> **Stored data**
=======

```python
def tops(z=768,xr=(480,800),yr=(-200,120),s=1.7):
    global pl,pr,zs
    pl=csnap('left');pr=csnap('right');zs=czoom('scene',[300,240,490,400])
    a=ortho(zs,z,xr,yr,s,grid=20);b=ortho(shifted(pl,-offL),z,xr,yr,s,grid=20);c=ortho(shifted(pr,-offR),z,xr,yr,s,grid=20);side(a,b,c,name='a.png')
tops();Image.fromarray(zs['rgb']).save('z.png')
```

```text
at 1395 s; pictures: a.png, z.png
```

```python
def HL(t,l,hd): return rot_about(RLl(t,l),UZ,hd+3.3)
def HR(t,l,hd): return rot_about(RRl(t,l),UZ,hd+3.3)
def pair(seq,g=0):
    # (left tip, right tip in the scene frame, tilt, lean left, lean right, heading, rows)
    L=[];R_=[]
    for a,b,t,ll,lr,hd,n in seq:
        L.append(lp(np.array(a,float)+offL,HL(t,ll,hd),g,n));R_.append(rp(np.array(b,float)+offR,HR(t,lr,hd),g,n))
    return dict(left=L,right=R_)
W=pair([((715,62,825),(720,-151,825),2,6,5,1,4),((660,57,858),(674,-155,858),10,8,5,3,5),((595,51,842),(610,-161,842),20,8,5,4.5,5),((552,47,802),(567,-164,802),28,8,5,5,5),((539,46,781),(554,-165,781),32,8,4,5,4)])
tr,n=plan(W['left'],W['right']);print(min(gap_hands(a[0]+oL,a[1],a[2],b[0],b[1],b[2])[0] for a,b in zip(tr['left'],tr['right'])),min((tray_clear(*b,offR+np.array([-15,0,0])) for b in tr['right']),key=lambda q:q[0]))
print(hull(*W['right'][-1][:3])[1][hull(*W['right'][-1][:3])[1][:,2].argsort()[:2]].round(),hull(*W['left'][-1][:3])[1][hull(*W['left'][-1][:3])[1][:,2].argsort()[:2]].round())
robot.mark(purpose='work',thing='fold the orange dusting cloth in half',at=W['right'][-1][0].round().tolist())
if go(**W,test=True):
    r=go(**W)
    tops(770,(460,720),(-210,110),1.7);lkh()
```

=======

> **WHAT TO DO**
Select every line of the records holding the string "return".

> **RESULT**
def HL(t,l,hd): return rot_about(RLl(t,l),UZ,hd+3.3)
def HR(t,l,hd): return rot_about(RRl(t,l),UZ,hd+3.3)
    return dict(left=L,right=R_)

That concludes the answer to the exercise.